Ao cimo da rua onde vivo existe uma casa emparedada, onde me recordo ter funcionado uma padaria. Há uns tempos alguém pintou, e muito bem, uns corações vermelhos no cimento que tapa as janelas. Talvez sejam um comentário cínico à quantidade de habitações devolutas aqui na zona, ou porventura uma observação sobre número de likes e de outros coraçõezinhos digitais conquistados pela exploração pornográfica do abandono. Ou, uma ideia radical: talvez apenas sejam corações vermelhos e bonitos.

Sendo sensível à estética do abandono da pedra, do tijolo, do cimento e da telha (e quiçá com um lascivo vislumbre de azulejo), o que faz de mim um desses pornógrafos do abandono urbano, fotografei os tais stencils. Hoje já não o faria, pois julgo que estou muito perto do meu limite para o fetichismo da ruína: por um lado aborrecido, por outro mais sensível à mensagem que este passa: “Venha fazer um tour à Detroit da Europa! Depois de anoitecer pode provar as melhores torradas, bifanas e palmiéres do mundo em cafés gourmet onde raramente vou porque as pessoas com quem me encontraria lá tiveram que emigrar!”, & etc.

Seja como for, às 12:32 do dia 8 de Março de 2014 não tinha estas ideias presentes. Foi esse o momento em que tirei a seguinte foto, utilizando o VSCO Cam porque no que toca a software de telemóvel sou claramente um hipster.

coracoezinhos

Como tenho as minhas aplicações e redes sociais interligadas através de uma complexa pichelaria, devo ter recebido a esperada meia-dúzia de coraçõezinhos no Instagram e de polegarzinhos erectos no Facebook. Esqueci a foto, ainda que continue a passar junto dos corações stencil quase diariamente.

Até ontem, Dia dos Namorados. A meio da tarde o meu telemóvel começa a receber toda uma torrente de amor na forma de notificações incessantes e que rapidamente começam a levar a bateria à exaustão.

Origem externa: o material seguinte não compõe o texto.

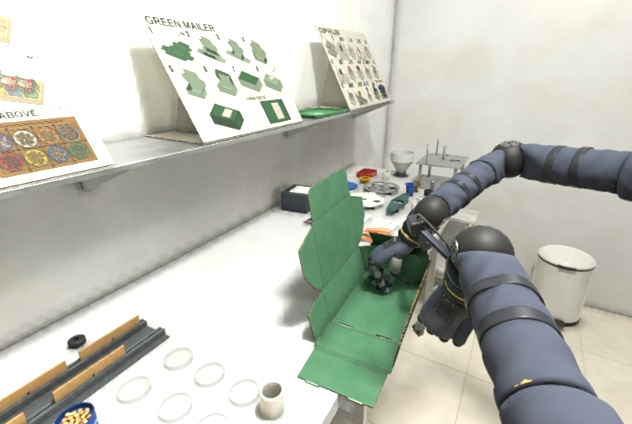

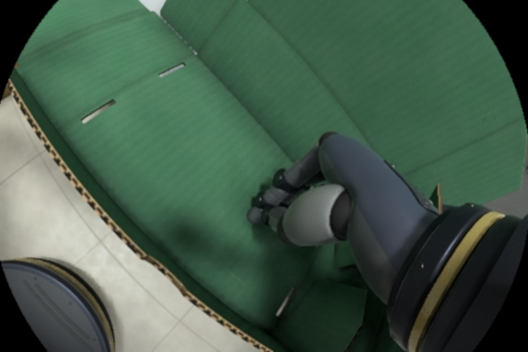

A foto que eu havia esquecido fora escolhida como ilustração de S. Valentim por alguém no marketing da VSCO Cam e um link para a minha conta no Instagram seria a minha única remuneração. Foram-me enviados dezenas e depois centenas de coraçõezinhos anónimos.

A torrente de notificações que recebi via Instagram no espaço de alguns minutos talvez represente o somatório de três minutos de apreço por uma humanidade anónima, mas ainda assim foram centenas de coraçõezinhos dirigidos no Dia dos Namorados a uma imagem que considero um comentário cínico sobre o abandono — sendo a ironia ainda maior uma vez que o fotógrafo em questão tem sido bastante inábil e algo desafortunado no que toca a assuntos do coração.

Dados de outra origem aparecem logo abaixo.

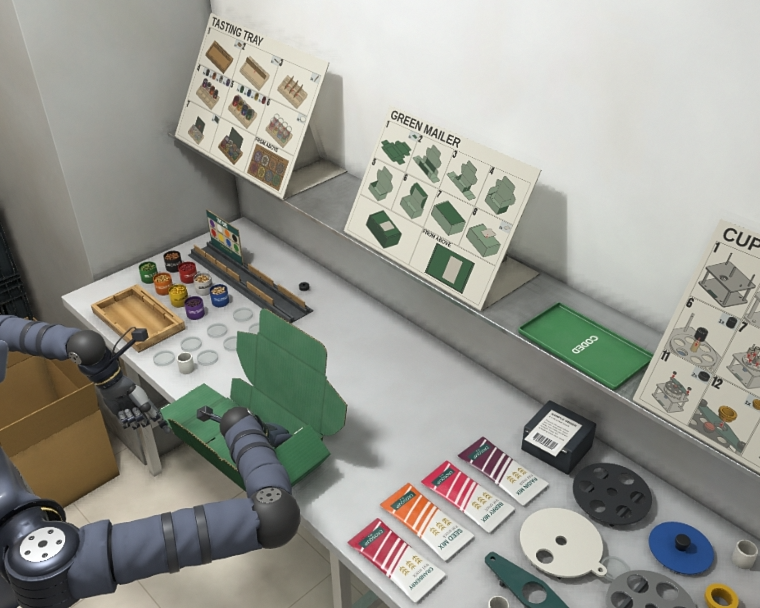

Foi-me inevitável ponderar o absurdo da situação. Estes coraçõezinhos do software quotidiano serão meros ideogramas de gosto, apreço, estima, muitas vezes por apenas meio segundo, raramente por mais que dez. Por isto não consigo considerar os emoji, quando usados como substantivos, como mais que eufemismos macabros. Valem um aceno ou um tímido gesto, e ainda assim vêm-se nas redes sociais pessoas que se referem às suas namoradas ou namorados como “a minha / o meu <3”; a ausência do deleite em assumir o amor por alguém transparece quando a ‘mais que tudo’ é a menos que três.

Ontem à noite dei um abraço de despedida a mais uma amiga, quase irmã, que vai emigrar. Ao menos vai fazê-lo por amor, e ainda não há emoji para esse gesto.

Eduardos

Há uns tempos recebi mensagens felicitando-me pelo destaque dado no Ípsilon a um dos ‘meus’ documentários. Não sabia a que se referiam, de certeza que seria um equívoco, já há anos que não fazia nada que pudesse ser classificado como documentário. Perguntaram-me se eu não tinha feito um documentário sobre o rock alternativo em Portugal. Mais uma vez bloqueei: bem, trabalhei num documentário do Miguel Vasconcelos sobre um curso de formadores musicais da Casa da Música, e havia partes com entrevistas a tipos em bandas de rock & etc. Mas o meu papel nesse trabalho tinha sido o grafismo e a etalonagem – muitos furos abaixo do que classificaria como ‘fazer’ o que quer que seja.

Pedi que me explicassem melhor. E assim soube que o artigo diz que o Eduardo Morais realizou um documentário sobre o rock alternativo em Portugal chamado Meio Metro de Pedra:

Um Eduardo Morais.

Raios. Quando acabei o curso de cinema decidi que deixaria de assinar com três nomes. Afinal soava-me pomposo, burguês e a nome de pivot de Telejornal. Também não queria contudo usar o primeiro e último nome, por me soar estranho e a futuro número 6 do Benfica (aqui estão alguns candidatos possíveis). Optei portanto por assinar com o primeiro e o penúltimo: um nome que me soa bem e não me parece nem demasiado popular nem burguês. Um nome sério de classe média.

Que fazer? Evidentemente, nada. Isto gerará alguns equívocos, como quando algum tempo depois da notícia incial me ligaram a convidar para apresentar o Meio Metro de Pedra e pôr música num bar uma sexta à noite. Expliquei que não era eu, ao que se seguiram mil desculpas e um convite para apresentar o Damião numa videoteca municipal uma segunda-feira à tarde. Evidentemente, arranjei forma de passar tal espécie de prémio de consolação – posso realizar filmes diferentes mas acho que também tenho bom gosto para passar música!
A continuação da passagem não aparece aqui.